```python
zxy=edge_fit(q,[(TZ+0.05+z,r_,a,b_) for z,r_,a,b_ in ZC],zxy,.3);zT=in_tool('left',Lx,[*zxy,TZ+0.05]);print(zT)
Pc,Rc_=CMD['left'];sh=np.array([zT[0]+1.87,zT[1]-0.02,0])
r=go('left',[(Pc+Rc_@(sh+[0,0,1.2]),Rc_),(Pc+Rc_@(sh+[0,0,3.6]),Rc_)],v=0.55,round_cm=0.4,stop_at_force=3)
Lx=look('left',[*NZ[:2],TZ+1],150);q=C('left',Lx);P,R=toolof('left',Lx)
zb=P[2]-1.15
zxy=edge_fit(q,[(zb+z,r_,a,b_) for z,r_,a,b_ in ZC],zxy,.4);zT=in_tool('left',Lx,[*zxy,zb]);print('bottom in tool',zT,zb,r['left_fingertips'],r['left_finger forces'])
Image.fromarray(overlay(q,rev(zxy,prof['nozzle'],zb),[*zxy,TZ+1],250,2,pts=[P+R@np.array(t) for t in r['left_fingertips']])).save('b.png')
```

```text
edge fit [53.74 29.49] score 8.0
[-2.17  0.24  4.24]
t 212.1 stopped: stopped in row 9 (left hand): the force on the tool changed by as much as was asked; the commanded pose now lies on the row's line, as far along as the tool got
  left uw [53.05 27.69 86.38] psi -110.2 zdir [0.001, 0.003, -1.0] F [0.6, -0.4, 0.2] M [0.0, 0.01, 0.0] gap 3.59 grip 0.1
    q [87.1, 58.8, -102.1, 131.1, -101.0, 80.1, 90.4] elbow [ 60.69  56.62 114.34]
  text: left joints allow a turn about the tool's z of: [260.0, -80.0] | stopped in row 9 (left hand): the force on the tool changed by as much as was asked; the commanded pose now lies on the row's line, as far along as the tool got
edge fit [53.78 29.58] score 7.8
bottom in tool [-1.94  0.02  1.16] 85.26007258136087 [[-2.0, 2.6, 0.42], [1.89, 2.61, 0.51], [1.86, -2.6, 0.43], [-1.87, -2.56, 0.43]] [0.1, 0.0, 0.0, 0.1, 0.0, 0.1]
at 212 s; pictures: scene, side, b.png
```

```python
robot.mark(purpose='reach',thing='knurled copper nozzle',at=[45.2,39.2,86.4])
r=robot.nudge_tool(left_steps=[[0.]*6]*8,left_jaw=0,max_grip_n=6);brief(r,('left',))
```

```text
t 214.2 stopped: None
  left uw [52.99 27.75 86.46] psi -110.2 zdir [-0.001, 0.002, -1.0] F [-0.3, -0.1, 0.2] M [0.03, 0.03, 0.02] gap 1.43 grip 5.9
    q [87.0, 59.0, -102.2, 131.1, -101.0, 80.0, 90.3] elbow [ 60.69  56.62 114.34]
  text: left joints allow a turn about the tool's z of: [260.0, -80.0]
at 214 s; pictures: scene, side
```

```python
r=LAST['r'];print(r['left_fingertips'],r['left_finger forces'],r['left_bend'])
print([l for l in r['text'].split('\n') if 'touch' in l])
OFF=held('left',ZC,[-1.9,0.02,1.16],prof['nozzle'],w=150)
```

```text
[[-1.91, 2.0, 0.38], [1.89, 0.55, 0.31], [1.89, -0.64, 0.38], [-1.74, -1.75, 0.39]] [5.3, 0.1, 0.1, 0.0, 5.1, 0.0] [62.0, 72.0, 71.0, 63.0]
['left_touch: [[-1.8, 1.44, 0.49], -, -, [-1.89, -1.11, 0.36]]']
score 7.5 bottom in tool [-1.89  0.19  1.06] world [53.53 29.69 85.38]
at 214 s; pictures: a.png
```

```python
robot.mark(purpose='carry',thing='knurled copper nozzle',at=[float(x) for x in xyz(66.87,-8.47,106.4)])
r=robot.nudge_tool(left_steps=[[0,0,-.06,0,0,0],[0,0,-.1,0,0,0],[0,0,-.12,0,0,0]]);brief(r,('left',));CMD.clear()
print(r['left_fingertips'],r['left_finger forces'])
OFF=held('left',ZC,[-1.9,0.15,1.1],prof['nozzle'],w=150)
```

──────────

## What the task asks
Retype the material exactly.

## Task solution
```python
zxy=edge_fit(q,[(TZ+0.05+z,r_,a,b_) for z,r_,a,b_ in ZC],zxy,.3);zT=in_tool('left',Lx,[*zxy,TZ+0.05]);print(zT)
Pc,Rc_=CMD['left'];sh=np.array([zT[0]+1.87,zT[1]-0.02,0])
r=go('left',[(Pc+Rc_@(sh+[0,0,1.2]),Rc_),(Pc+Rc_@(sh+[0,0,3.6]),Rc_)],v=0.55,round_cm=0.4,stop_at_force=3)
Lx=look('left',[*NZ[:2],TZ+1],150);q=C('left',Lx);P,R=toolof('left',Lx)
zb=P[2]-1.15
zxy=edge_fit(q,[(zb+z,r_,a,b_) for z,r_,a,b_ in ZC],zxy,.4);zT=in_tool('left',Lx,[*zxy,zb]);print('bottom in tool',zT,zb,r['left_fingertips'],r['left_finger forces'])
Image.fromarray(overlay(q,rev(zxy,prof['nozzle'],zb),[*zxy,TZ+1],250,2,pts=[P+R@np.array(t) for t in r['left_fingertips']])).save('b.png')
```

```text
edge fit [53.74 29.49] score 8.0
[-2.17  0.24  4.24]
t 212.1 stopped: stopped in row 9 (left hand): the force on the tool changed by as much as was asked; the commanded pose now lies on the row's line, as far along as the tool got
  left uw [53.05 27.69 86.38] psi -110.2 zdir [0.001, 0.003, -1.0] F [0.6, -0.4, 0.2] M [0.0, 0.01, 0.0] gap 3.59 grip 0.1
    q [87.1, 58.8, -102.1, 131.1, -101.0, 80.1, 90.4] elbow [ 60.69  56.62 114.34]
  text: left joints allow a turn about the tool's z of: [260.0, -80.0] | stopped in row 9 (left hand): the force on the tool changed by as much as was asked; the commanded pose now lies on the row's line, as far along as the tool got
edge fit [53.78 29.58] score 7.8
bottom in tool [-1.94  0.02  1.16] 85.26007258136087 [[-2.0, 2.6, 0.42], [1.89, 2.61, 0.51], [1.86, -2.6, 0.43], [-1.87, -2.56, 0.43]] [0.1, 0.0, 0.0, 0.1, 0.0, 0.1]
at 212 s; pictures: scene, side, b.png
```

```python
robot.mark(purpose='reach',thing='knurled copper nozzle',at=[45.2,39.2,86.4])
r=robot.nudge_tool(left_steps=[[0.]*6]*8,left_jaw=0,max_grip_n=6);brief(r,('left',))
```

```text
t 214.2 stopped: None
  left uw [52.99 27.75 86.46] psi -110.2 zdir [-0.001, 0.002, -1.0] F [-0.3, -0.1, 0.2] M [0.03, 0.03, 0.02] gap 1.43 grip 5.9
    q [87.0, 59.0, -102.2, 131.1, -101.0, 80.0, 90.3] elbow [ 60.69  56.62 114.34]
  text: left joints allow a turn about the tool's z of: [260.0, -80.0]
at 214 s; pictures: scene, side
```

```python
r=LAST['r'];print(r['left_fingertips'],r['left_finger forces'],r['left_bend'])
print([l for l in r['text'].split('\n') if 'touch' in l])
OFF=held('left',ZC,[-1.9,0.02,1.16],prof['nozzle'],w=150)
```

```text
[[-1.91, 2.0, 0.38], [1.89, 0.55, 0.31], [1.89, -0.64, 0.38], [-1.74, -1.75, 0.39]] [5.3, 0.1, 0.1, 0.0, 5.1, 0.0] [62.0, 72.0, 71.0, 63.0]
['left_touch: [[-1.8, 1.44, 0.49], -, -, [-1.89, -1.11, 0.36]]']
score 7.5 bottom in tool [-1.89  0.19  1.06] world [53.53 29.69 85.38]
at 214 s; pictures: a.png
```

```python
robot.mark(purpose='carry',thing='knurled copper nozzle',at=[float(x) for x in xyz(66.87,-8.47,106.4)])
r=robot.nudge_tool(left_steps=[[0,0,-.06,0,0,0],[0,0,-.1,0,0,0],[0,0,-.12,0,0,0]]);brief(r,('left',));CMD.clear()
print(r['left_fingertips'],r['left_finger forces'])
OFF=held('left',ZC,[-1.9,0.15,1.1],prof['nozzle'],w=150)
```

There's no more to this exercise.